Unread post by Karyn »

It's great you're in therapy for anxiety! Have you ever mentioned your concerns about pregnancy to your therapist, and talked about ways to manage those fears?

I would also say too that sometimes, even if we enjoy something, that doesn't mean it's a good idea for us to engage in it. For example, my partner loves eating prawns, but he has a severe allergy to them, and eating them makes him really sick.
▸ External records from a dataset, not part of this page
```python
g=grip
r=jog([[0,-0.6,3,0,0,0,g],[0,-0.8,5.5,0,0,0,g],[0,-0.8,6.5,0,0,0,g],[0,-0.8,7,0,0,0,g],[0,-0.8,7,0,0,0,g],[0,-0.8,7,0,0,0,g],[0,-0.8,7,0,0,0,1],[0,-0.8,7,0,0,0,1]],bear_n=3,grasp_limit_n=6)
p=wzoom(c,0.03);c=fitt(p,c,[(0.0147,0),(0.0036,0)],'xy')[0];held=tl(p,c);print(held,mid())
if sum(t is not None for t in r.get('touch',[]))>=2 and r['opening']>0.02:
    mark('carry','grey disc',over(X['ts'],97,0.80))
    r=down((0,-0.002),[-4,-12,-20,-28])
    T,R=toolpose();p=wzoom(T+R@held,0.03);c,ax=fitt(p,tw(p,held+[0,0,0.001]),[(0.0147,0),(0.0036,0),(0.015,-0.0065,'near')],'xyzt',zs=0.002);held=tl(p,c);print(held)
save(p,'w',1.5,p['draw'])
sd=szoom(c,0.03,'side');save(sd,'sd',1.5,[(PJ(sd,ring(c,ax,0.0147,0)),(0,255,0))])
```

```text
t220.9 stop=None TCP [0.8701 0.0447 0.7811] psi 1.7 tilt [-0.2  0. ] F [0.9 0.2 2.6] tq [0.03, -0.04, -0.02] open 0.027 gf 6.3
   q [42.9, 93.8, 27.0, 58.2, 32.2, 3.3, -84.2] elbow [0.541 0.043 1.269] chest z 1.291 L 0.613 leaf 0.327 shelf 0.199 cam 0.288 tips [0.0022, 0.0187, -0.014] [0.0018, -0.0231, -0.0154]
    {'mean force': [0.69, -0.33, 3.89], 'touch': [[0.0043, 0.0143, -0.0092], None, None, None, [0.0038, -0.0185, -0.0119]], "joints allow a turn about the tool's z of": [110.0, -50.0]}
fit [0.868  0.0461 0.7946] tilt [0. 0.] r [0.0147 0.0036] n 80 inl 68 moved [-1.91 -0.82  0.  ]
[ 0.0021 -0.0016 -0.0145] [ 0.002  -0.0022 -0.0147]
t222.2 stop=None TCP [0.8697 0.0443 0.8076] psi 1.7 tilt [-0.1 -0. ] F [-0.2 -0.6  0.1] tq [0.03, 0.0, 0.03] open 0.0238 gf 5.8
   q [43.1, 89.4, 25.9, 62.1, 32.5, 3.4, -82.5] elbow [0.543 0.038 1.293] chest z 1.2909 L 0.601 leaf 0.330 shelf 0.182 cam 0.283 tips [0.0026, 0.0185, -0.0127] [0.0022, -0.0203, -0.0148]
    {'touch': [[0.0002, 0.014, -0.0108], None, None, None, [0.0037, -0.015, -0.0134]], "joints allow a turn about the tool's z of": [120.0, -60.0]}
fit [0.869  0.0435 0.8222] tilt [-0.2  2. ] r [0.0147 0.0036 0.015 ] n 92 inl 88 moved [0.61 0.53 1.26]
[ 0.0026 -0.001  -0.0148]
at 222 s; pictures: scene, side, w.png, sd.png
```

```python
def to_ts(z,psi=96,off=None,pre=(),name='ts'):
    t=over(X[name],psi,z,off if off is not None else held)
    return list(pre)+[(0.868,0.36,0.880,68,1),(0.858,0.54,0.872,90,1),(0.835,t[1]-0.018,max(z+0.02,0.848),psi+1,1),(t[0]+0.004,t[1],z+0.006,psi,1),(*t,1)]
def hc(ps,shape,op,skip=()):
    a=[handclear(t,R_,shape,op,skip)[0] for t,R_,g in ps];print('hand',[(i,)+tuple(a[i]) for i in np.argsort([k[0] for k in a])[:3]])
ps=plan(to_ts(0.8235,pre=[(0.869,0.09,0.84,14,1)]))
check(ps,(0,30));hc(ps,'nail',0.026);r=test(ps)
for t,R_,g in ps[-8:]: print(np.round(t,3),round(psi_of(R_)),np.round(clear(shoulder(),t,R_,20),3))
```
It's one of those situations where the enjoyment isn't worth the yuck that comes after, and the same thing can be true of sex: even if you enjoy it in the moment, sometimes that enjoyment doesn't outweigh the anxiety and worry, and taking a break from the kinds of sex that are causing that worry is the best move for your overall wellbeing. (The good news is that once you're feeling more in control of your anxiety and have learned ways to deal with it, you'll probably be able to have a sex life that's even more enjoyable - it's not like you have to stop having sex forever, unlike my partner who will never be able to eat shellfish!)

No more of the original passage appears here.